The development and application of creep damage constitutive equations for high Cr steels over a wide range of stress

The increasing thermal efficiency while at the same time keeping safe production are two vital targets that are required to be achieved to high productivity from power plants. The development and application of high creep resistant chromium (Cr)steel is becoming increasingly critical over a wide range of stress at high temperatures for power plant components. Knowledge of creep behaviour processes such as creep strain, creep damage, and rupture time can aid in the design and development of components. During the past three decades, a series of creep damage constitutive equations have been developed and applied to describe the creep behaviour for high Cr steel. The Continuum Damage Mechanics (CDM)model describing tertiary creep damages such as cavitation damage mechanism that is a dominant factor in the process of creep fracture. However, they are phenomenologically based. In addition, the most developed equations have only focused on middle-high stress levels; they were not developed for the low stress level and found invalid when compared with experimental data.

This thesis describes the development of new creep damage constitutive equations for high Cr steel over a wide range of stress conditions. It also reports its additional application to 316H stainless steel. This broadening of application means that the novel equation is suitable for more stress levels than traditional equations, especially under low stress situations.

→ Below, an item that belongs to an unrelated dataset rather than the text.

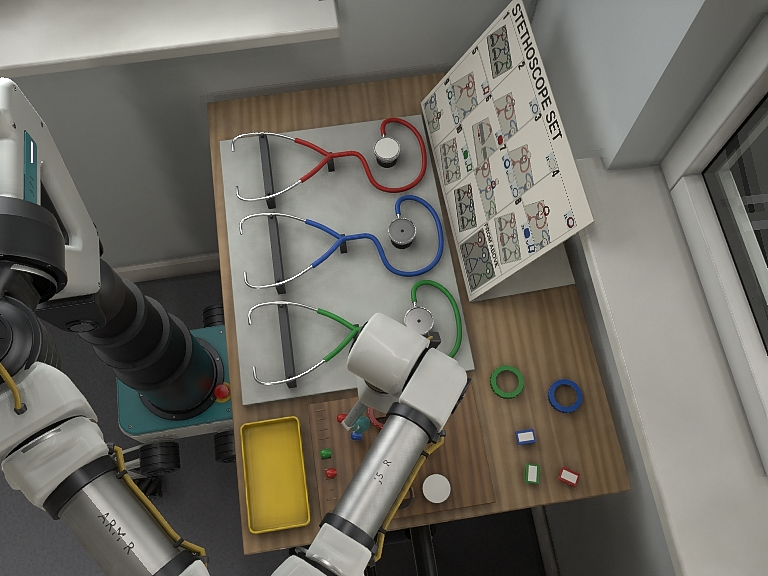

The research undertaken can be summarised in the following four aspects. Firstly, the previously developed “novel hyperbolic sine law” is applied over a wide range of stress for P91 and P92steels. Its adaptability has been shown to be better than traditional methods by experimental data under the widest range of stress. Secondly, a novel creep cavitation damage equation is successfully applied and calculated for E911 steel at rupture time which can build a good foundation to apply the equation at different stages of creep lifetime and therefore achieve the predicted lifetime for components. Thirdly, the creep cavitation rupture modelling is developed and applied at 600°C and 650°C for P92 steel. This includes developing and confirming the “novel hyperbolic sine law” to discuss the relationship between the creep rupture time coefficient U’ and a wide range of stress, and as a result, accurately predict lifetime model for different stages of creep lifetime is developed at 550°C and 675°C for 316Hsteel. This achieves a further application of the novel creep cavitation equation and confirms that the creep cavitation damage equation is not only applied at creep rupture time but is also suitable for a creep at any time period. This thesis contributes to the creep damage modelling methodology and specific knowledge.